Dans un pays en crise, les évêques péruviens promeuvent l’unité nationale

En pleine pandémie, le Pérou renoue avec la crise politique. Hier, le Congrès a refusé de voter la confiance au gouvernement de Pedro Cateriano, qui se voit contraint de démissionner. Pour les évêques du pays, le moment ne peut être plus mal choisi.

La conférence épiscopale ne cache pas son inquiétude. Face à la pandémie de Covid-19 qui frappe de plein fouet le pays andin, les évêques estiment qu’il est plus que jamais nécessaire de promouvoir l’unité nationale, se disant «convaincus que la crise sanitaire, économique et sociale ne sera surmontée que par une union solidaire». «C’est donc le pire moment pour provoquer une nouvelle crise», avertissent-ils.

Lundi, le Premier ministre s’est présenté devant un Parlement extrêmement divisé, afin de présenter les grandes lignes de sa politique ; mais le vote de défiance intervenu mardi a fait entrer le pays dans une nouvelle crise politique et oblige désormais le président Martin Vizcarra à mettre sur pied un nouvel exécutif.

L’épiscopat s’adresse donc à la classe politique, afin qu’elle se montre à la hauteur des événements. Comment ? En faisant de la vie des Péruviens sa priorité, en recherchant le bien commun, et en tenant compte des besoins de la population, surtout des plus vulnérables.
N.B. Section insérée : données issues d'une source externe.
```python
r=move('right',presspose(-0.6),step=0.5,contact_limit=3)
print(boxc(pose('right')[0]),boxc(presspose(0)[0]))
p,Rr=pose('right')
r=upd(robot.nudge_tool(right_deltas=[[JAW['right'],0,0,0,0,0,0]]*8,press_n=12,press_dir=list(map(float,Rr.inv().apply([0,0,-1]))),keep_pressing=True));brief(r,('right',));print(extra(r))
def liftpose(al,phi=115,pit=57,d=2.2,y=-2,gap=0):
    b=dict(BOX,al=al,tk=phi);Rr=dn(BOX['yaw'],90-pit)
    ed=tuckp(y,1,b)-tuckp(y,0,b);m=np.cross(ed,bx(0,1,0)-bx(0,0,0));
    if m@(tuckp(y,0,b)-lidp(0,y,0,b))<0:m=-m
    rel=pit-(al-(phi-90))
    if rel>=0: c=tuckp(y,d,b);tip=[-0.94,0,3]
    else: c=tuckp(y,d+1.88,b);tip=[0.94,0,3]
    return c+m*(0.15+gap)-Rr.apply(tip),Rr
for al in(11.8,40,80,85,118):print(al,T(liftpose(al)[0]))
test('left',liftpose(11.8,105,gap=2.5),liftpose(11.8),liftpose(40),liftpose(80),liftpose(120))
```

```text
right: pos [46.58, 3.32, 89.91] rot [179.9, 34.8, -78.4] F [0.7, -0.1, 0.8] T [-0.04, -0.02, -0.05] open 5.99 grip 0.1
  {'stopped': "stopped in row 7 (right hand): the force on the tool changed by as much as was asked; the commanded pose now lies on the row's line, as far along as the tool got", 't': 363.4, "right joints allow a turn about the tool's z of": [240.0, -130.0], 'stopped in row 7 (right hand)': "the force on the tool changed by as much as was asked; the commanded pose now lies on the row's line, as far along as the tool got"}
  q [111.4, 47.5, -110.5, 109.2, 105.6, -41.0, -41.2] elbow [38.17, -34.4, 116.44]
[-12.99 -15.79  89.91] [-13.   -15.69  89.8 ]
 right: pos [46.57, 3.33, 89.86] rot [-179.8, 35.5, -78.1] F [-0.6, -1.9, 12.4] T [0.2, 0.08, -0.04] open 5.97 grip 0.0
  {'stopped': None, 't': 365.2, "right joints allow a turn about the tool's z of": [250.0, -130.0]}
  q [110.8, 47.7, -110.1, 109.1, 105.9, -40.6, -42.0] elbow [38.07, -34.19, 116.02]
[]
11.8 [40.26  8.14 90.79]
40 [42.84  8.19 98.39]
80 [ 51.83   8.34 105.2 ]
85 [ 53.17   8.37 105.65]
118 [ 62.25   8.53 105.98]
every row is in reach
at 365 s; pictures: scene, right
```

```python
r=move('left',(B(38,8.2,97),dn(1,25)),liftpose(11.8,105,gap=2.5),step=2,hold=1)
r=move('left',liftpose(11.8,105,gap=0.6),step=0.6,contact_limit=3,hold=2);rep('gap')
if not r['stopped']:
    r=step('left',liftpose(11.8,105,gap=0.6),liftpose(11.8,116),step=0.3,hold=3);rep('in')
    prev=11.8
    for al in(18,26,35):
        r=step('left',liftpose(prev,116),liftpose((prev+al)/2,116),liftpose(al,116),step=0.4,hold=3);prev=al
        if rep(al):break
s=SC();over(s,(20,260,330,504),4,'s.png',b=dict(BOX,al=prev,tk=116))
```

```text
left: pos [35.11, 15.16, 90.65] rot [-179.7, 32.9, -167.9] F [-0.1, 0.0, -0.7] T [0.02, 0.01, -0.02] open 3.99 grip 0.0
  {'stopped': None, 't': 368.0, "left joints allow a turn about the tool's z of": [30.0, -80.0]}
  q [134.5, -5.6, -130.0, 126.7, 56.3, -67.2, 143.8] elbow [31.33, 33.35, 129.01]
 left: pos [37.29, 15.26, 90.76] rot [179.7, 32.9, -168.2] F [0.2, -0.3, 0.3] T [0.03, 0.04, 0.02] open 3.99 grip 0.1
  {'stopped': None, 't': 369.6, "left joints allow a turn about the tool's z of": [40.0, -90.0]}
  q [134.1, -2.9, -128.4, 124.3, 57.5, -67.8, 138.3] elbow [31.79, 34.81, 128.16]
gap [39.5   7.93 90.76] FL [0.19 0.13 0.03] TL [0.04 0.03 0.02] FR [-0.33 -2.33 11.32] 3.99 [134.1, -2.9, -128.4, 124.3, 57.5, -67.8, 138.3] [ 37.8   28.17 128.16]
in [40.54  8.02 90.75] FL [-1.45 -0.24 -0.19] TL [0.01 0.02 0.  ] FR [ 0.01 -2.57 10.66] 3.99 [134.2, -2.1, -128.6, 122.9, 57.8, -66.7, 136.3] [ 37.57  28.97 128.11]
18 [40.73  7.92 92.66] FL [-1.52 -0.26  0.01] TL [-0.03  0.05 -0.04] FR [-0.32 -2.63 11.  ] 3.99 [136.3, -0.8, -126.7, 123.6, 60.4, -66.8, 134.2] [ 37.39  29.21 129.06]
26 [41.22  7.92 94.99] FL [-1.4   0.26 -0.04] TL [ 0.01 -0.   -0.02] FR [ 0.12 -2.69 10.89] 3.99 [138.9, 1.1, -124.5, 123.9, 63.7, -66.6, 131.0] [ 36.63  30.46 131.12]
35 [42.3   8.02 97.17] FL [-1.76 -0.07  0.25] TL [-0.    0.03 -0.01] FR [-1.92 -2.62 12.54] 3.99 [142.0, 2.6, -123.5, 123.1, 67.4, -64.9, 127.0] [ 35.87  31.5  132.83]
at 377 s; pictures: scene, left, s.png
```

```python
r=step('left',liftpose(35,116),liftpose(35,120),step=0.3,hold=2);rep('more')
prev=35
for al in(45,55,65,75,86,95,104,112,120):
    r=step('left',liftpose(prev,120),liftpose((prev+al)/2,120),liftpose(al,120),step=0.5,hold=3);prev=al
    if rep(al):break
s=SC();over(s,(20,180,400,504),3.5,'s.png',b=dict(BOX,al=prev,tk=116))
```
«Comme pasteurs, écrivent les évêques, nous demandons à toutes les forces politiques de parvenir à un accord, car la priorité doit toujours être le bien-être des citoyens et de la nation ». Le «dialogue» et la «bonne foi» sont les fondements sur lesquels il faut construire les programmes politiques, «en faisant toujours passer le bien commun avant tout intérêt partisan». Et les évêques de conclure, en invoquant l’intercession de la Vierge Marie : «accompagnons le peuple péruvien par la prière et le service dans la charité et la solidarité»,

Cette crise politique vient donc se superposer à une situation sanitaire préoccupante. Avec le cap des 20 000 morts franchi mardi et plus de 500 000 cas recensés, le Pérou est passé dans la liste des 10 pays les plus touchés par la pandémie de Covid-19 ; il enregistre en outre l’un des plus forts taux de mortalité liés au virus. Plusieurs raisons peuvent expliquer un tel état de fait : les déficiences du système de santé péruvien ainsi que d’importantes causes de comorbidité. En effet, selon le ministère de la santé, 85% des personnes décédées souffraient d’obésité, 43% étaient diabétiques et 27% étaient malades d’hypertension.